Lo que ahora podría sorprender a quienes, en pleno centenario del dos de mayo, siguen la moda melancólica de alabanza del afrancesado, es que a estos dos ilustres personajes de la historia universal podría sumarse, sin ningún rubor, el nombre de un ilustrado español del siglo XVIII que durante la ocupación napoleónica se puso del lado de la resistencia patriótica. Hablo de Jovellanos, cuya carta a los afrancesados O´Farril y Mazarredo, escrita días antes de la batalla de Bailén, resume a la perfección la conducta de un hombre que supo ignorar el fácil camino de la laxitud moral en un momento de graves e insomnes resoluciones políticas:
«La nación -escribía Jovellanos- se ha declarado generalmente y se ha declarado con una energía igual al horror que concibió al verse tan cruelmente engañada y escarnecida… Esto tienen que reflexionar ustedes y todos los que en tiempos tan desdichados tienen la desgracia de mandar».

Jovellanos fue uno de los pocos ilustrados de su generación que se resistió a los cantos de sirena de José Bonaparte, uno de los pocos personajes del siglo XVIII que fue siempre fiel a sí mismo y al escrúpulo voraz de su conciencia. Por eso escribiría, poco más tarde, a su amigo, el afrancesado Cabarrús, que los españoles no luchaban por los Borbones ni por Fernando, sino que combatían por su libertad, «que es la hipoteca de tantos y tan sagrados derechos».

La grandeza de estas palabras está hoy en proporción directa al exceso de retórica de muchos políticos, que se enorgullecen de unas virtudes que desconocen en la práctica.
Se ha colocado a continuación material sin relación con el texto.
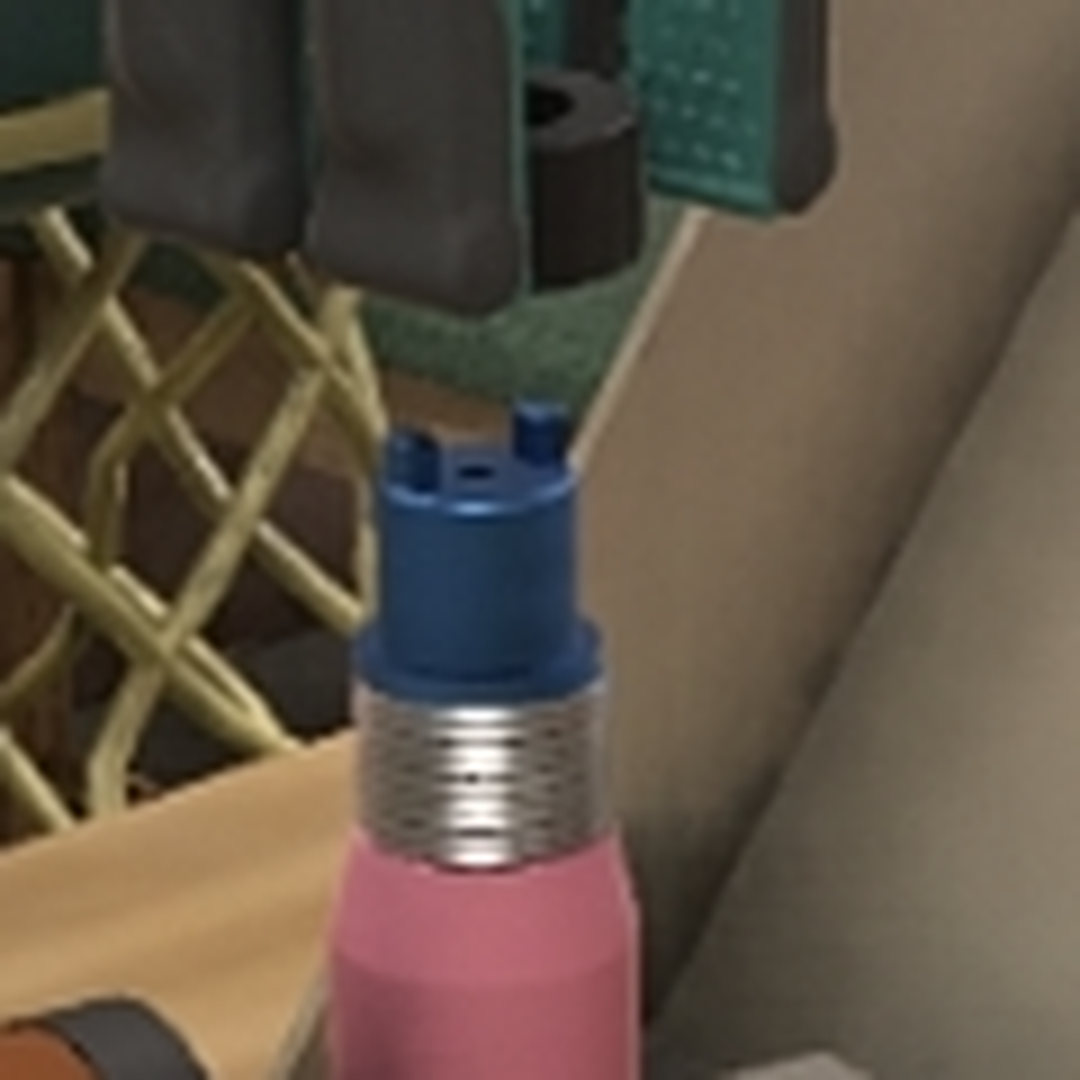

No se trata, por supuesto, de que deban quemarse las alas siguiendo el vuelo de Marco Aurelio, pero sí, al menos, de que no siempre nos dejen en el alma esa tristeza sin remedio, esa desolada vergüenza irreparable que tan a menudo nos producen con sus mascaradas y dobles fondos. Se trata, por lo menos, de que no rindan honor al consejo maquiavélico de Talleyrand: en política «el único principio bueno es no tener ninguno».